Is there any kind of standard for 8086 multiprocessing?

Question

Back when I made an 8086 emulator I noticed that there was the LOCK prefix intended for synchonization in a multiprocessor environment. Yet the only multitasking I know of for the x86 arch. involves use of the APIC which didn't come around until either the Pentiums or 486s.

Was there any kind of standard for 8086 multitasking or was it done by some manufacturer specific extensions to the instruction set and/or special ports?

By standard, I mean things like: How do you separate the 2 processors if they both use the same memory? This is impossible without some kind of way to make each processor execute a different piece of code. (or cause an interrupt on only one processor)

Answer 1

Well, I'm not an expert here, but I'll try.

Something to keep in mind: Don't think "PC" or "PC architecture". Back in the day, before the IBM PC existed (let alone a standard personal computer design), Intel wasn't making PC CPU's; it was making micro-processors. There were no exact expectations on what hardware components you could combine with an 8086. You could use it to make hardware microcontrollers, electronic calculators, avionics, and -- oh, sure -- home computers.

What the LOCK prefix does (as I remember, it's been nearly 15 years since I last looked at the Intel programmer manuals) is signaling the "bus lock" line of the microprocessor for the duration of the instruction execution. Whether that had any effect, depended on what you wired to that line! Normally, yes, the line was plugged to circuitry that would prevent other components from using any of the data lines; that's what makes a bus a "bus" (but I'm not very familiar with the details).

A source of confusion is that multitasking is not the same as multiprocessor (or should we call it multicomponent?). I don't know that anybody tried to put together a PC with two 8086's plugged to the same bus, but CPUs are not the only thing wired to the bus, even in the PC architecture. For example, The software running in the 8086 might need to lock the bus when accessing a piece of memory shared with an external input device, so the external input device could not write to it at the same time the 8086 was reading it.

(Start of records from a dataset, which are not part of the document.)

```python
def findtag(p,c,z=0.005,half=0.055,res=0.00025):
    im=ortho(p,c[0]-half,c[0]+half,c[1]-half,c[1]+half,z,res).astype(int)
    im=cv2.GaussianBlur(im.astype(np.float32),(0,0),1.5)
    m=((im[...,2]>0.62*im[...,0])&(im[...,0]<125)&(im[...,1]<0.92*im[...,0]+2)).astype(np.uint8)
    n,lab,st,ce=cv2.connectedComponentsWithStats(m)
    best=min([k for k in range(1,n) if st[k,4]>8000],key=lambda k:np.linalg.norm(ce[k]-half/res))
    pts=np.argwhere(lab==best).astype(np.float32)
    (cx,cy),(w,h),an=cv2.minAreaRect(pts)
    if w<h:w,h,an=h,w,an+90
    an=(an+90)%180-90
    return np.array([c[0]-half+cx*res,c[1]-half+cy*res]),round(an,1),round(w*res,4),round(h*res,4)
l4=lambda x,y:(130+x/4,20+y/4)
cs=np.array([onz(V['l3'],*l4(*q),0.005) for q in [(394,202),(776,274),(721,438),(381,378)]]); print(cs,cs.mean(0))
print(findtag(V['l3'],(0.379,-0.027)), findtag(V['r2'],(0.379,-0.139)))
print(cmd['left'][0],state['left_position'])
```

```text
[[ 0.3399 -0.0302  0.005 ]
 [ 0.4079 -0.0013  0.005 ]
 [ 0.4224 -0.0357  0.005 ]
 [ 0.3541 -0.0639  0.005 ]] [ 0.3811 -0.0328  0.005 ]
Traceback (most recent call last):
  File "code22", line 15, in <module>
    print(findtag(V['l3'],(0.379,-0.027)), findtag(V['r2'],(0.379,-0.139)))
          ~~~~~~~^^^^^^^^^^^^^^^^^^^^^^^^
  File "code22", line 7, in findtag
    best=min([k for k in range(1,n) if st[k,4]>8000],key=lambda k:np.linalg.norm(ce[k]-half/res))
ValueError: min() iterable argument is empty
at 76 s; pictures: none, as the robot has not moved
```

I imagine even an old fashion PC BIOS has a fair share of this going on.

Today's multiprocessor architectures still rely on the LOCK prefix to coordinate between different processors; but that was not the primary reason why it exists and it's not its only use.

Answer 2

How do you separate the 2 processors if they both use the same memory?

If they accessed the same memory via Intel's MULTIBUS then the LOCK prefix caused exactly that kind of serialization.

If the memory was installed locally on one processor's circuit board then the LOCK prefix would not prevent other processors from coming in over the MULTIBUS and accessing this board's memory at the same time. In this configuration the programmer would have to play other games to lock the bus (and unlock the bus after finishing the memory operation).

Answer 3

Memory access at modern Intel CPUs: CPU is conectet via FSB (Front-side bus) to NorthBridge (memory controller hub). The NorthBridge share access to the memory bus, AGP and PCI (grafic) and Internal bus for connection with SouthBridge. Check diagram:

And CPU control FSB access via several hardware pins:

• PBRI# pin is used to arbitrate for ownership of FSB.
• BRO# pin is used by the processor to request the bus.
• LOCK# pin indicate locked sequence of data transaction.

EDIT I:

For 8086 CPU sistem: When CPU must share data bus and address bus with other peripheral than this is solved with DMA 8237 controller

In multiple CPU 8086 sistems the Intel Multibus IEEE 796 bus standard is in use. Check Multibus description.

EDIT II:

8086 Multy CPU systems have global (system) memory and this memory is shared via multibus. So any CPU in system has own code and data memory and access to global memory via multibus. Wheh CPU arbitrating and transferring bus control than are here serial and paralel prioryty scheme. However ther are a lot of hardware pins to controll bus access. Bus lock is made by #LOCK pin and all other CPUs will have #BUSY pin for that time on high level.